The second pilot is working with a manufacturer of insulin, to use what is somewhat like brewer’s by-products or wine must which is left behind by the insulin process. We are converting that into PHAs, which they coincidentally use for their consumer insulin injectors, which were previously just thrown away, but now can be recycled again.
Since XTC we have booked our first $1M in revenue and now have a $10M backlog of business to execute upon.
5. What’s next?
Well, that $10M backlog is a big challenge, a lot of demand, not as much supply. So, what is next is working on how to collaborate with other producers, like we are in the biogas and insulin projects, so we can leverage a network to do more that we can do alone — what we term “collaborate to accelerate”.
We’re also planning to launch our own products directly to consumers in the upcoming months. This is really exciting as we will get an opportunity to interact directly with consumers and learn how our product can best bring value to them.
6. Tell us about your experience with XTC and what were the benefits/takeaways?
Well, you mentioned earlier that Genecis has entered alot of competitions: BASF, Lead2030, Womens Cleantech, Y Combinator, Fierce Founders.
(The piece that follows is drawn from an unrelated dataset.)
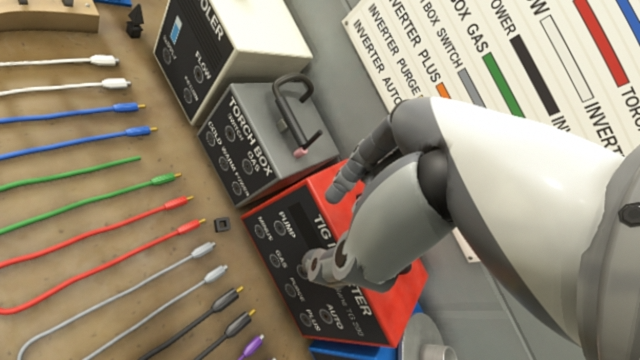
At first we did that simply to get non-dilutive capital from the prize purses, but we found that the almost bigger benefits were:
With Extreme Tech Challenge the experience was, simply stated, “amazing”. We were able to capitalize on the publicity and validation and that really helped build the revenue and close the order backlog I just mentioned. We’ve stayed engaged with your investor ecosystem and attended a number of events those investors have held, which layered and layered our contacts, and we did great networking at your first in-person Finals this spring in Berkeley. And of course, money. We were able to connect with alot of investors from your judging panels and larger network, so that, when we wanted to do a pre-A bridge funding in 2021, Jerry Yang, IT-Farm Japan and other XTC partners contributed almost 1/ 3 of the total amount! And then Jerry and IT-Farm also participated in our recent Series A which was led by Khosla Ventures. So, it’s been entirely worth it to engage with XTC’s very elite community.